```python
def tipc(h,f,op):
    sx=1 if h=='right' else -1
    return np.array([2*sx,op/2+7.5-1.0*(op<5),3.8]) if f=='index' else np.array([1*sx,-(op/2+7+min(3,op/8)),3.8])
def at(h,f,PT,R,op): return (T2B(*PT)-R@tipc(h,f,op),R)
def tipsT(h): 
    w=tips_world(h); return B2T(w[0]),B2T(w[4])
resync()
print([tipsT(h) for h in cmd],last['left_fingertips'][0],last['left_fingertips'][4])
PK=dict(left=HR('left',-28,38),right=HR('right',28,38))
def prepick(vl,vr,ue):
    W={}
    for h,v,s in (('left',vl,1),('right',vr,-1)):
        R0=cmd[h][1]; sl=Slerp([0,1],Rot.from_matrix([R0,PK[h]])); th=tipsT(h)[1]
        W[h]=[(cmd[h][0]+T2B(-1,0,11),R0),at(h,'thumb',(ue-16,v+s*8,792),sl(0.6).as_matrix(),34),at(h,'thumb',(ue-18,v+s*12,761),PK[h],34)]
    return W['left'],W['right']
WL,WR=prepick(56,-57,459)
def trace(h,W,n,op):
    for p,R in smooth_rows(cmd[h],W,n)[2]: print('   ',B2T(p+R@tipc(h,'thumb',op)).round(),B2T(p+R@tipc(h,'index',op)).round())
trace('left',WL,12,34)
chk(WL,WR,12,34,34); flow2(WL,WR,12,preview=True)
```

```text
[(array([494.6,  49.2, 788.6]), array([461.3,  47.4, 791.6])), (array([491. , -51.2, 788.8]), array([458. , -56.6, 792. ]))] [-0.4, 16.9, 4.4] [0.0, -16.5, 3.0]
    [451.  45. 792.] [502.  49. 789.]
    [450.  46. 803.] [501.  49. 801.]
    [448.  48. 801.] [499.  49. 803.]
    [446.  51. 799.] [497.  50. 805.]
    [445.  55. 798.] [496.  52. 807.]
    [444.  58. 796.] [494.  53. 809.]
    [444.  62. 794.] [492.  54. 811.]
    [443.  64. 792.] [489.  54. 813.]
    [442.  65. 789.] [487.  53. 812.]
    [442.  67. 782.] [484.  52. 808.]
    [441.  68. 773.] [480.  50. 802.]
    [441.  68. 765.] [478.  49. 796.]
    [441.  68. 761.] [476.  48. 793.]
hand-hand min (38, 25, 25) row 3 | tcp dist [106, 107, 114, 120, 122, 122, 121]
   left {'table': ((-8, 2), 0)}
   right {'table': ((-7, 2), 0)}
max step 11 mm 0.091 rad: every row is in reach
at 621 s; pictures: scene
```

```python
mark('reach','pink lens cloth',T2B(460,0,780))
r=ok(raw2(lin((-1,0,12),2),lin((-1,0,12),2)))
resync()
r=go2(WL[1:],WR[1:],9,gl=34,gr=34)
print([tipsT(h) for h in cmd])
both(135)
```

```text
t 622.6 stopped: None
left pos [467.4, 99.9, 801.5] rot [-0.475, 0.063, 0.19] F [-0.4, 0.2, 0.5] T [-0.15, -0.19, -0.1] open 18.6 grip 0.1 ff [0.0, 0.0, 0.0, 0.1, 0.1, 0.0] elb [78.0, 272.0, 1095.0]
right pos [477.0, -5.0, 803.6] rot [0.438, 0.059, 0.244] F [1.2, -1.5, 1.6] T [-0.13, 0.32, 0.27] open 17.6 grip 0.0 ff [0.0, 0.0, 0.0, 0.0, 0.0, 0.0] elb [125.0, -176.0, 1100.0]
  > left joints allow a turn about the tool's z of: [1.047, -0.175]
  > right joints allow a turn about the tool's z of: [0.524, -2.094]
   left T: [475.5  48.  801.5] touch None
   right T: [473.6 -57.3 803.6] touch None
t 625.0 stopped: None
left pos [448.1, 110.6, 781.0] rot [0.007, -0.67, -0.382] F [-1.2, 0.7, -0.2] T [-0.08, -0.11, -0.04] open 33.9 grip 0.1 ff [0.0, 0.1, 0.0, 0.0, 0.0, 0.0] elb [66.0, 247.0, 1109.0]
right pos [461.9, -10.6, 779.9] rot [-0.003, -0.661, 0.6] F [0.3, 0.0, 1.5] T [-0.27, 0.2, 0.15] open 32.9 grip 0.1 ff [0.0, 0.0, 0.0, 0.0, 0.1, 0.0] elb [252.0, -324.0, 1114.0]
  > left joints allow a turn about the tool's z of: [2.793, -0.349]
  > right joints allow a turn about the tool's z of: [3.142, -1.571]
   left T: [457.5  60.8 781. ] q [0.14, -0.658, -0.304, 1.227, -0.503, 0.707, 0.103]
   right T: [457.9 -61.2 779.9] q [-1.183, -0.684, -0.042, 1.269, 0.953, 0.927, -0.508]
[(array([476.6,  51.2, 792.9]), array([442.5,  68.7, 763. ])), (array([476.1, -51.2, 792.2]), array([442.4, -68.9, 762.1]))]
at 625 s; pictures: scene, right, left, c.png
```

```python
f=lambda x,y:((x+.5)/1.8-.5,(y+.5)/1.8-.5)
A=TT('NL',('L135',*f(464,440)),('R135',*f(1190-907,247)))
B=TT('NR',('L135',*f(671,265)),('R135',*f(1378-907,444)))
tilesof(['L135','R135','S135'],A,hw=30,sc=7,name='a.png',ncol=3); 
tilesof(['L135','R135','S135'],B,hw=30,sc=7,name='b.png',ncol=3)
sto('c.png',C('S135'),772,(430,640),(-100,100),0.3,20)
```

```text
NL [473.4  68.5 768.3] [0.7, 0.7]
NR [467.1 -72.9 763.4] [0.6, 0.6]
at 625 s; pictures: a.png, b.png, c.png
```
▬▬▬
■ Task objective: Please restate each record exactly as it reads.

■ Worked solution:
```python
def tipc(h,f,op):
    sx=1 if h=='right' else -1
    return np.array([2*sx,op/2+7.5-1.0*(op<5),3.8]) if f=='index' else np.array([1*sx,-(op/2+7+min(3,op/8)),3.8])
def at(h,f,PT,R,op): return (T2B(*PT)-R@tipc(h,f,op),R)
def tipsT(h): 
    w=tips_world(h); return B2T(w[0]),B2T(w[4])
resync()
print([tipsT(h) for h in cmd],last['left_fingertips'][0],last['left_fingertips'][4])
PK=dict(left=HR('left',-28,38),right=HR('right',28,38))
def prepick(vl,vr,ue):
    W={}
    for h,v,s in (('left',vl,1),('right',vr,-1)):
        R0=cmd[h][1]; sl=Slerp([0,1],Rot.from_matrix([R0,PK[h]])); th=tipsT(h)[1]
        W[h]=[(cmd[h][0]+T2B(-1,0,11),R0),at(h,'thumb',(ue-16,v+s*8,792),sl(0.6).as_matrix(),34),at(h,'thumb',(ue-18,v+s*12,761),PK[h],34)]
    return W['left'],W['right']
WL,WR=prepick(56,-57,459)
def trace(h,W,n,op):
    for p,R in smooth_rows(cmd[h],W,n)[2]: print('   ',B2T(p+R@tipc(h,'thumb',op)).round(),B2T(p+R@tipc(h,'index',op)).round())
trace('left',WL,12,34)
chk(WL,WR,12,34,34); flow2(WL,WR,12,preview=True)
```

```text
[(array([494.6,  49.2, 788.6]), array([461.3,  47.4, 791.6])), (array([491. , -51.2, 788.8]), array([458. , -56.6, 792. ]))] [-0.4, 16.9, 4.4] [0.0, -16.5, 3.0]
    [451.  45. 792.] [502.  49. 789.]
    [450.  46. 803.] [501.  49. 801.]
    [448.  48. 801.] [499.  49. 803.]
    [446.  51. 799.] [497.  50. 805.]
    [445.  55. 798.] [496.  52. 807.]
    [444.  58. 796.] [494.  53. 809.]
    [444.  62. 794.] [492.  54. 811.]
    [443.  64. 792.] [489.  54. 813.]
    [442.  65. 789.] [487.  53. 812.]
    [442.  67. 782.] [484.  52. 808.]
    [441.  68. 773.] [480.  50. 802.]
    [441.  68. 765.] [478.  49. 796.]
    [441.  68. 761.] [476.  48. 793.]
hand-hand min (38, 25, 25) row 3 | tcp dist [106, 107, 114, 120, 122, 122, 121]
   left {'table': ((-8, 2), 0)}
   right {'table': ((-7, 2), 0)}
max step 11 mm 0.091 rad: every row is in reach
at 621 s; pictures: scene
```

```python
mark('reach','pink lens cloth',T2B(460,0,780))
r=ok(raw2(lin((-1,0,12),2),lin((-1,0,12),2)))
resync()
r=go2(WL[1:],WR[1:],9,gl=34,gr=34)
print([tipsT(h) for h in cmd])
both(135)
```

```text
t 622.6 stopped: None
left pos [467.4, 99.9, 801.5] rot [-0.475, 0.063, 0.19] F [-0.4, 0.2, 0.5] T [-0.15, -0.19, -0.1] open 18.6 grip 0.1 ff [0.0, 0.0, 0.0, 0.1, 0.1, 0.0] elb [78.0, 272.0, 1095.0]
right pos [477.0, -5.0, 803.6] rot [0.438, 0.059, 0.244] F [1.2, -1.5, 1.6] T [-0.13, 0.32, 0.27] open 17.6 grip 0.0 ff [0.0, 0.0, 0.0, 0.0, 0.0, 0.0] elb [125.0, -176.0, 1100.0]
  > left joints allow a turn about the tool's z of: [1.047, -0.175]
  > right joints allow a turn about the tool's z of: [0.524, -2.094]
   left T: [475.5  48.  801.5] touch None
   right T: [473.6 -57.3 803.6] touch None
t 625.0 stopped: None
left pos [448.1, 110.6, 781.0] rot [0.007, -0.67, -0.382] F [-1.2, 0.7, -0.2] T [-0.08, -0.11, -0.04] open 33.9 grip 0.1 ff [0.0, 0.1, 0.0, 0.0, 0.0, 0.0] elb [66.0, 247.0, 1109.0]
right pos [461.9, -10.6, 779.9] rot [-0.003, -0.661, 0.6] F [0.3, 0.0, 1.5] T [-0.27, 0.2, 0.15] open 32.9 grip 0.1 ff [0.0, 0.0, 0.0, 0.0, 0.1, 0.0] elb [252.0, -324.0, 1114.0]
  > left joints allow a turn about the tool's z of: [2.793, -0.349]
  > right joints allow a turn about the tool's z of: [3.142, -1.571]
   left T: [457.5  60.8 781. ] q [0.14, -0.658, -0.304, 1.227, -0.503, 0.707, 0.103]
   right T: [457.9 -61.2 779.9] q [-1.183, -0.684, -0.042, 1.269, 0.953, 0.927, -0.508]
[(array([476.6,  51.2, 792.9]), array([442.5,  68.7, 763. ])), (array([476.1, -51.2, 792.2]), array([442.4, -68.9, 762.1]))]
at 625 s; pictures: scene, right, left, c.png
```

```python
f=lambda x,y:((x+.5)/1.8-.5,(y+.5)/1.8-.5)
A=TT('NL',('L135',*f(464,440)),('R135',*f(1190-907,247)))
B=TT('NR',('L135',*f(671,265)),('R135',*f(1378-907,444)))
tilesof(['L135','R135','S135'],A,hw=30,sc=7,name='a.png',ncol=3); 
tilesof(['L135','R135','S135'],B,hw=30,sc=7,name='b.png',ncol=3)
sto('c.png',C('S135'),772,(430,640),(-100,100),0.3,20)
```

```text
NL [473.4  68.5 768.3] [0.7, 0.7]
NR [467.1 -72.9 763.4] [0.6, 0.6]
at 625 s; pictures: a.png, b.png, c.png
```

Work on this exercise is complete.